I wish we had a better term for it, but it can't be replaced by just "degradation".
My P.O.V is that corporate double speak is prudish, distorts on purpose and overall is much worse for humanity.
Enshittenification is ugly but truthful.
Enshittification captures a specific type of degradation - the inevitable deterioration of a product or service under an economic system that is obligated to secure ever larger profits. I like the fact that it is slightly vulgar because there is an element in this process that is revolting - the idea and acceptance that its fulfillment is guaranteed.
The vulgarity also carries with it higher odds of the term detaching from the intellectual sphere and into the common man, increasing awareness and hope of consumer pushback.

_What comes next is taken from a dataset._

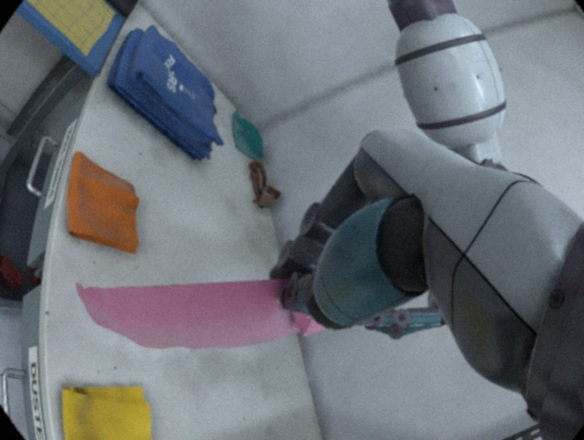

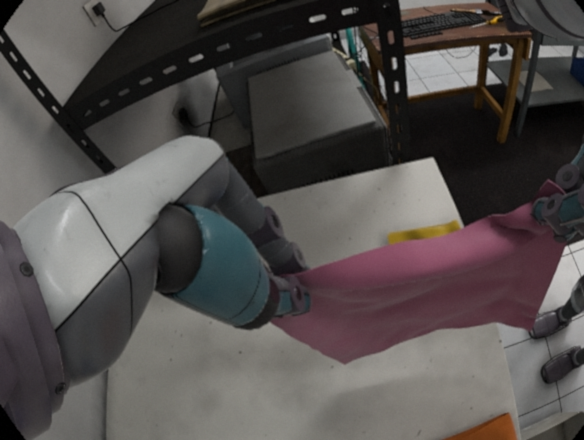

When the present-day is compared to the promises and hopes for big tech as the companies were starting, the word seems appropriate. We ain’t in Sunday school! Degradation doesn’t capture that many of the changes for the worst are willful and intended.
I agree, a conspiracy theorist would suggest it's a deliberate move to reduce the amount of people talking about it, in media, amongst friends etc.
There are some people who swear every other word when talking to friends and family. Fine, they'll talk regardless. But there's a significant number who don't, and they will thus avoid using "enshittification" in conversations, reducing the cultural awareness of it.
I agree that the vulgarity is problematic, but the ugliness seems rather appropriate.
Degradation can happen due to inaction - that is not what enshittification is. Enshittification is the endgame of a platform where the owner stops courting buyers and sellers (in that order) and allocates all the profit to itself.
Why does the author need to inject his political viewpoints into the article?
> Cory Doctorow is an activist, science fiction author and co-editor of the blog Boing Boing.
If you have not dealt with digital marketing, this article is structured as an advertorial, present a pain (Amazon practices), then offer a solution/product, with a subtle call to action (CTA) at the end - "subscribe to the left ideology to get rid of the problem"
I am tired of political propaganda masqueraded as information. Ironically, the author doesn't know that he is a product of "enshittification"; but instead of physical products, left ideologies, heavily advertised through social media.
I dramatically lowered my buying from Amazon about 8 years ago, when I noticed that listings had reviews on items that were completely different than what was being listed. Apparently, sellers sell a known good product that gets good reviews, and then swap it out for something else, so that the new product can piggy back off of the good karma. Amazon just didn't shut this down for years. Also, when Fulfillment services by Amazon mixed the the official provider's inventory with 3rd party distributors and reseller inventories. Sometimes, people would get knock-offs. I knew then, Amazon would coast for at least a decade before the decline would be apparent.
I thought I'd buy more Shopify stock as a result. Dunno if I ever did.